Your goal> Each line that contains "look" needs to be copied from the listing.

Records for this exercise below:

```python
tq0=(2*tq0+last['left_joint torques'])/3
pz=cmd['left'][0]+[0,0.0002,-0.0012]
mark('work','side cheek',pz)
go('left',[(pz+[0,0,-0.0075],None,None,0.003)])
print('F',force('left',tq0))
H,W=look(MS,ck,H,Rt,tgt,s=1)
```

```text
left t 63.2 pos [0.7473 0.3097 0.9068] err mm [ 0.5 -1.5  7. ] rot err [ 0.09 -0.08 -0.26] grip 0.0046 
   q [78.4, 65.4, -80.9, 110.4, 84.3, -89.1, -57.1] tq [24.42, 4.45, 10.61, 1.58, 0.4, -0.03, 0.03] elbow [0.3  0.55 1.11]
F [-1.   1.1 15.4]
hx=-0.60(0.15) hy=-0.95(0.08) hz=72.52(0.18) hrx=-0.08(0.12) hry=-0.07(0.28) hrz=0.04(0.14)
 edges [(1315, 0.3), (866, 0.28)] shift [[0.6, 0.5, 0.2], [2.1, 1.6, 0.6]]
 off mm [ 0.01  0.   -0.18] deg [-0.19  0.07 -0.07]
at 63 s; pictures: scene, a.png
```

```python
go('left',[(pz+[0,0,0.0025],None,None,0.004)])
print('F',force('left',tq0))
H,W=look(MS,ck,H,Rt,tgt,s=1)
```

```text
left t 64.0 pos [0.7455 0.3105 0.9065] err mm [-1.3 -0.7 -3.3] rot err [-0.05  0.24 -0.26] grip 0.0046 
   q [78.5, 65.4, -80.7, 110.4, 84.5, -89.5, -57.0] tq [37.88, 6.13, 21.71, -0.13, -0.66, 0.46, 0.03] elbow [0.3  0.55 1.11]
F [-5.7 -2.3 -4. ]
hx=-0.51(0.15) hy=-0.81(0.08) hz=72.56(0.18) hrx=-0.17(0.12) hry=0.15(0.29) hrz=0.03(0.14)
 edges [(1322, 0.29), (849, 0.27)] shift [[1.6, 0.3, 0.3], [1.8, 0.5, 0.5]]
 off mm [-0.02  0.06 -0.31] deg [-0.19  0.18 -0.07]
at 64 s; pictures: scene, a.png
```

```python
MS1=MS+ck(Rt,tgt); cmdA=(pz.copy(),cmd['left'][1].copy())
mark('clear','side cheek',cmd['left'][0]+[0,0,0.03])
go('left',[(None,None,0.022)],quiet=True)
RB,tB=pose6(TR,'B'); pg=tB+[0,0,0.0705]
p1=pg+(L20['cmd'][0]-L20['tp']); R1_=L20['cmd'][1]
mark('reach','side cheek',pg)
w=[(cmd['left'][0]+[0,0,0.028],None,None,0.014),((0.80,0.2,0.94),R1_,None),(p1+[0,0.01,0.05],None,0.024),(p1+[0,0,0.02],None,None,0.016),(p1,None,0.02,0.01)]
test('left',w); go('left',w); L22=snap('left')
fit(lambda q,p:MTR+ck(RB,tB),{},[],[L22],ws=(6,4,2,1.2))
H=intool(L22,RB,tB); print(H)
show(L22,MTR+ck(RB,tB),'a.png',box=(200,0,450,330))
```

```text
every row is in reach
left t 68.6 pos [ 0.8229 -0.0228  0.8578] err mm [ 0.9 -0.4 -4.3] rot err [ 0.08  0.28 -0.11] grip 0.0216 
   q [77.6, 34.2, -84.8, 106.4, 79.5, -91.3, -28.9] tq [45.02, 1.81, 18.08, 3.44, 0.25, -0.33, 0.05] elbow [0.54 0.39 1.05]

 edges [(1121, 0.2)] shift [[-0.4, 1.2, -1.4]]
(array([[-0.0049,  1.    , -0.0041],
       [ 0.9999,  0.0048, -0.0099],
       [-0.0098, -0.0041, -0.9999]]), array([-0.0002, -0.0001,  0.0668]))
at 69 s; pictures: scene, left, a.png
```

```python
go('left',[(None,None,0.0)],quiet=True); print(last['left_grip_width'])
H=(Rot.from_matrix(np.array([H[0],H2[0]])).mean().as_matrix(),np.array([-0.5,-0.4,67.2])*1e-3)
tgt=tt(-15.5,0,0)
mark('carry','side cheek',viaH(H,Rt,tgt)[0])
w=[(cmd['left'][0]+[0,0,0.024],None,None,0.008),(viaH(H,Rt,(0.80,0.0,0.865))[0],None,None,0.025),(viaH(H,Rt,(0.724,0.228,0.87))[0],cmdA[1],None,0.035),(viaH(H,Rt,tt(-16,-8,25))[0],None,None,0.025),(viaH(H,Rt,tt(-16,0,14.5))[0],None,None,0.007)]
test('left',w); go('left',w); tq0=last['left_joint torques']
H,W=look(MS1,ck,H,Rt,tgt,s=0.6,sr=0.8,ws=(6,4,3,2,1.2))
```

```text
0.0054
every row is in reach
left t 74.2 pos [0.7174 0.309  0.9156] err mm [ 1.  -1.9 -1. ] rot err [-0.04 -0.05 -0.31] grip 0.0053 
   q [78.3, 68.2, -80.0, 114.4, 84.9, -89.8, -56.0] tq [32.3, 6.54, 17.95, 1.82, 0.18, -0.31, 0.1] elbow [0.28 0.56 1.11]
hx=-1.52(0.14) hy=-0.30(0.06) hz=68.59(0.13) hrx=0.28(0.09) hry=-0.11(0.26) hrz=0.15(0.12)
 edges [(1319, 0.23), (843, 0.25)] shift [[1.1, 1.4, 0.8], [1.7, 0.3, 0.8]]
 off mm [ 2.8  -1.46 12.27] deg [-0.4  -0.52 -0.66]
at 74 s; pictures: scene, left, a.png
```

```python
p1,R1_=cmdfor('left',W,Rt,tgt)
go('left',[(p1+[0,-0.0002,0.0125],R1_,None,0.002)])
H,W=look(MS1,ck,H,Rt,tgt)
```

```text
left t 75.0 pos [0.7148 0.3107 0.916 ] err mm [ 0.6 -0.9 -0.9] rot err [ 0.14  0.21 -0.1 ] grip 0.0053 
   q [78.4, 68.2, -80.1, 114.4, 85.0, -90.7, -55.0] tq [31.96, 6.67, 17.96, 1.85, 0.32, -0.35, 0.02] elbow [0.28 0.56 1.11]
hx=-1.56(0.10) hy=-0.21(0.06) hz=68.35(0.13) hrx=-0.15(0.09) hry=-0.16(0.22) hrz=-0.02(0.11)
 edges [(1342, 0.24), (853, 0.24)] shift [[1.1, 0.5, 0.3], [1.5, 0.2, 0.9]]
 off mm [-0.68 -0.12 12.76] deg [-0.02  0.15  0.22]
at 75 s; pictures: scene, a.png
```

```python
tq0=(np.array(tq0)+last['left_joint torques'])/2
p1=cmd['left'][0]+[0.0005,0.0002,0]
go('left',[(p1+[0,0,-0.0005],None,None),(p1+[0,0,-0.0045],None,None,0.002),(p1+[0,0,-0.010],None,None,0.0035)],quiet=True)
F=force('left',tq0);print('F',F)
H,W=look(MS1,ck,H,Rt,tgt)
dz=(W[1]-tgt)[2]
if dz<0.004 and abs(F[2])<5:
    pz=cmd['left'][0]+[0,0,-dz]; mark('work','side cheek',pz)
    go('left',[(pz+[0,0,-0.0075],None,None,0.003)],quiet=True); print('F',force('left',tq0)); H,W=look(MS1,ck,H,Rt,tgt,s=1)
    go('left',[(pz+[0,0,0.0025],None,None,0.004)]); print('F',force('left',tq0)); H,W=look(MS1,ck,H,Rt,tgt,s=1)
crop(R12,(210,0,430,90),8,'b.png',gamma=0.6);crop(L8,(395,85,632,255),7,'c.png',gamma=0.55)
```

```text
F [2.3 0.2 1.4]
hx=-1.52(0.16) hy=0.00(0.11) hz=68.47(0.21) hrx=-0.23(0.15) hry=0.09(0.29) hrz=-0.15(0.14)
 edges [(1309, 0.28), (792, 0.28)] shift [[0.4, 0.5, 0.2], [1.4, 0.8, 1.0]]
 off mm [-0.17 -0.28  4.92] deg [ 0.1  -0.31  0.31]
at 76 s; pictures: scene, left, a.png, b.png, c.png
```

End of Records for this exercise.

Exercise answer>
H,W=look(MS,ck,H,Rt,tgt,s=1)
H,W=look(MS,ck,H,Rt,tgt,s=1)
H,W=look(MS1,ck,H,Rt,tgt,s=0.6,sr=0.8,ws=(6,4,3,2,1.2))
H,W=look(MS1,ck,H,Rt,tgt)
H,W=look(MS1,ck,H,Rt,tgt)
    go('left',[(pz+[0,0,-0.0075],None,None,0.003)],quiet=True); print('F',force('left',tq0)); H,W=look(MS1,ck,H,Rt,tgt,s=1)
    go('left',[(pz+[0,0,0.0025],None,None,0.004)]); print('F',force('left',tq0)); H,W=look(MS1,ck,H,Rt,tgt,s=1)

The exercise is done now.